Старое сводчатое здание ЗАГСа, с крыльцом и балюстрадой, с высокими окнами в тяжелых шторах будило прошлое, вызывало грустные воспоминания… Здесь я сама когда-то выходила замуж. Сколько надежд, сколько радости, сколько тревоги… Сколько недоумения, сколько терпения, сколько… чуть не сказала «смирения». Вот уж не дождетесь! Когда-то я проходила мимо этих окон вприпрыжку. Потом, позже — с гордо поднятой головой и сцепленными зубами (может, с тех пор и болят?). Потом равнодушно, не поднимая головы, волоча воз забот и проблем на плечах. А вот сейчас настало время для грусти.

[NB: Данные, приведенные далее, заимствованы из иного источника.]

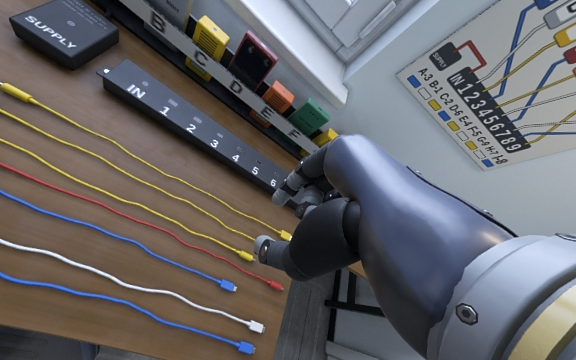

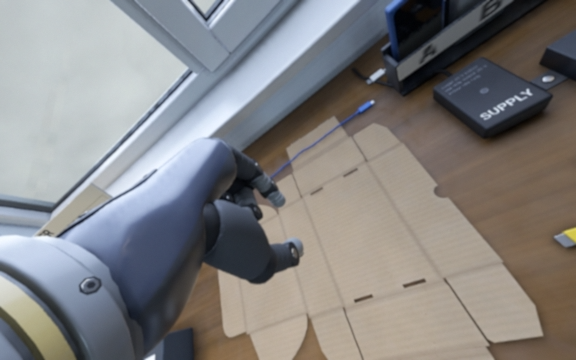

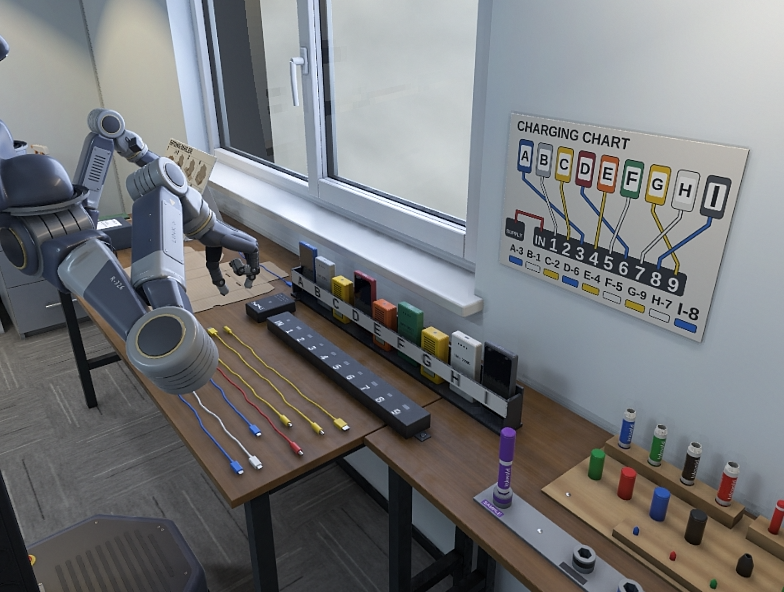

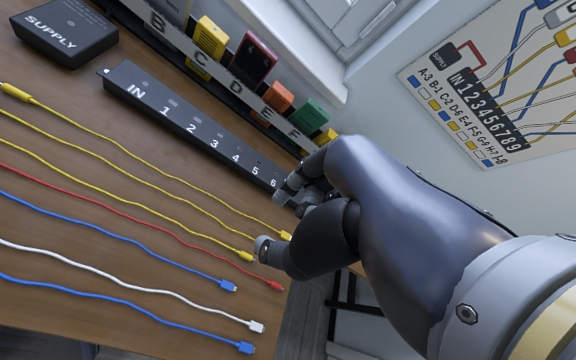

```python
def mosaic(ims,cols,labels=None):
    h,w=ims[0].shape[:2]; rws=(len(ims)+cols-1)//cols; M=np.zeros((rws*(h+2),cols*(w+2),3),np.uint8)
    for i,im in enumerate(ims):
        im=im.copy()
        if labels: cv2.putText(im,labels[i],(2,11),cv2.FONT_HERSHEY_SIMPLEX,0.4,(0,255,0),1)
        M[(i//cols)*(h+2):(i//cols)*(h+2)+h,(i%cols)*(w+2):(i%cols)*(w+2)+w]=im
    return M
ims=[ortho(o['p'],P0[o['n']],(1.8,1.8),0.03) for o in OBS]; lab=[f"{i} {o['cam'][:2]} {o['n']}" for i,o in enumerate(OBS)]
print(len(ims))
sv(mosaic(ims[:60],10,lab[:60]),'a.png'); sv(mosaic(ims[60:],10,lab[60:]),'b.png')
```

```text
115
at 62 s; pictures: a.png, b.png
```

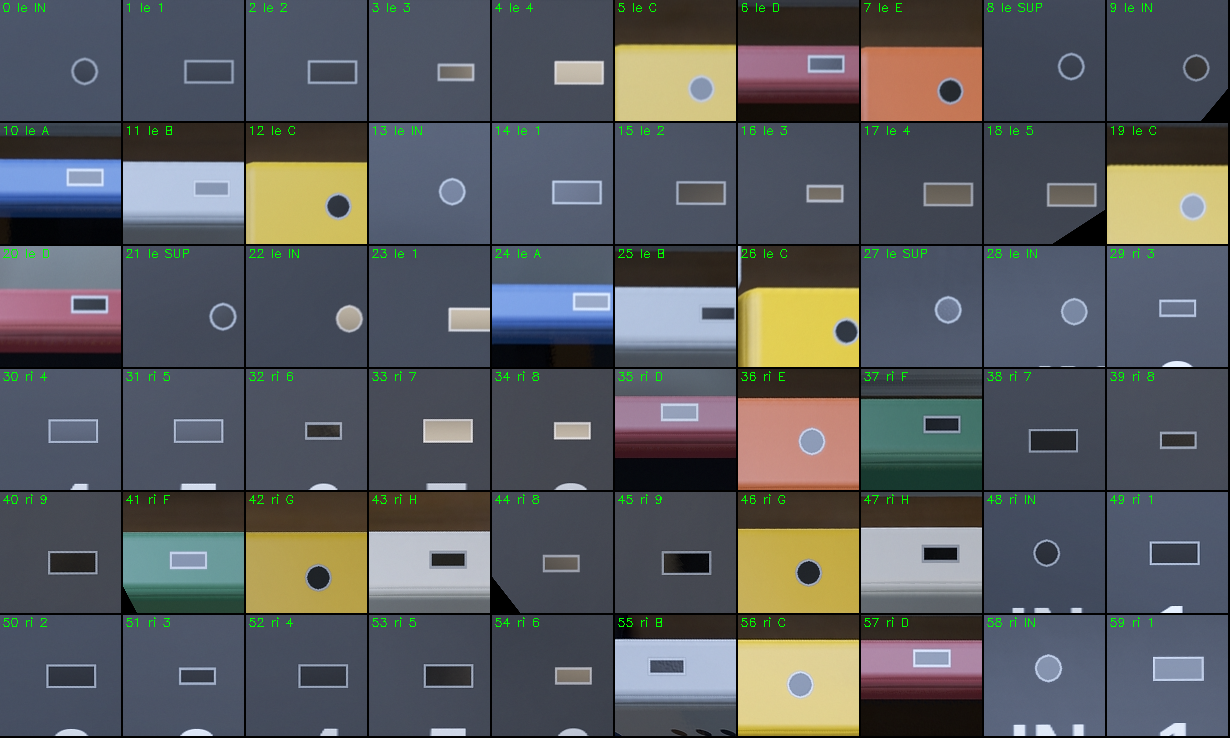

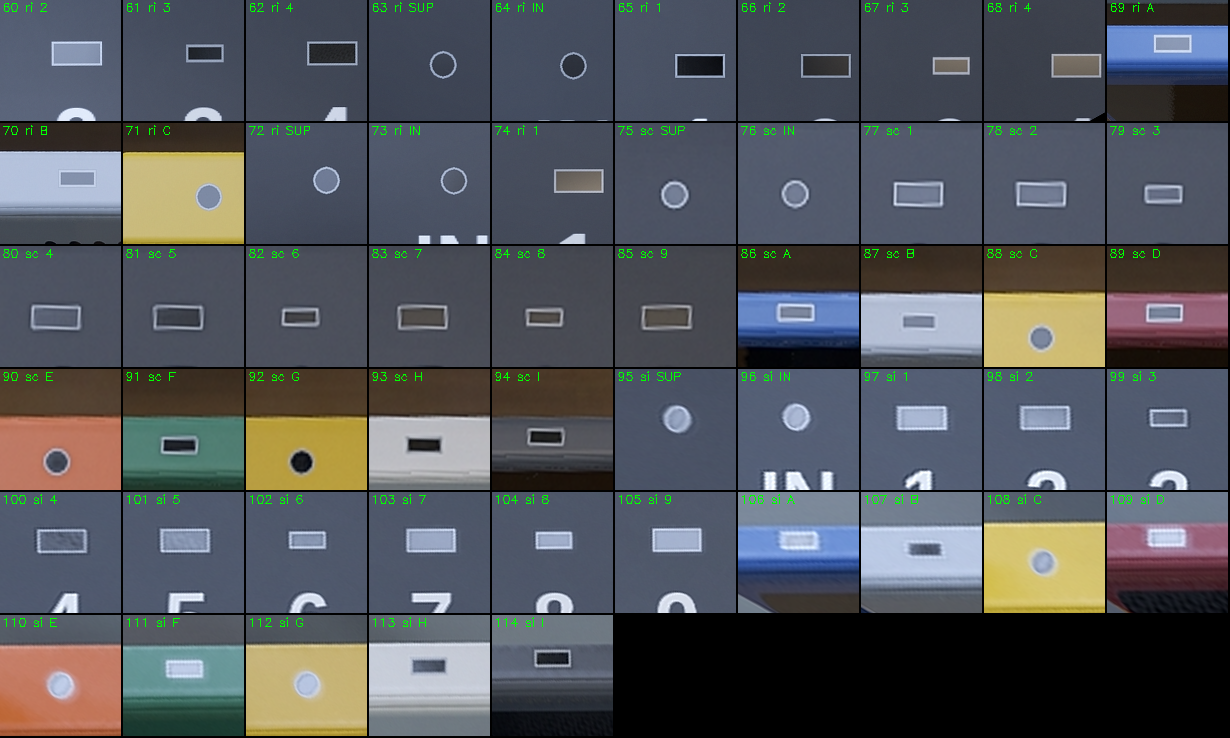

Ничего не изменилось за эти годы. Все так же стоят свадебные кортежи, и равнодушные водители курят в сторонке, а хлопотливые тетушки и подружки оправляют сбившиеся ленты. Все те же наряды — у кого побогаче, у кого победнее… Фасоном меня трудно удивить, каких только свадебных платьев не перевидала. Цветы, естественно, все те же… ну, и мужики, разумеется. Все прежнее — я другая. В этом и состоит, наверное, главная загадка жизни.
Я пробиралась среди нарядных свадеб, приглядываясь, улыбаясь. Невесты были все какие-то… дурнушки. Одна только мне понравилась очень — такая светлая, ясноглазая, бровки стрелочкой — так той достался какой-то напыщенный прыщавый дуралей! Ну, куда же ты смотришь, Господи! Вот умру — попрошусь работать в загробный отдел планирования счастливых супружеств. Слово «брак» я как-то не люблю. Хорошее дело браком не назовут. Но ведь так хочется найти своего суженого, того, без которого свет не мил… Я вот так и не нашла. Так все… пустяки, суррогат один. И, знаете, честно признаюсь — вот уж дело к закату, а такое ощущение, что праздника-то и не было! Обманули меня. Облапошили. Зря жила…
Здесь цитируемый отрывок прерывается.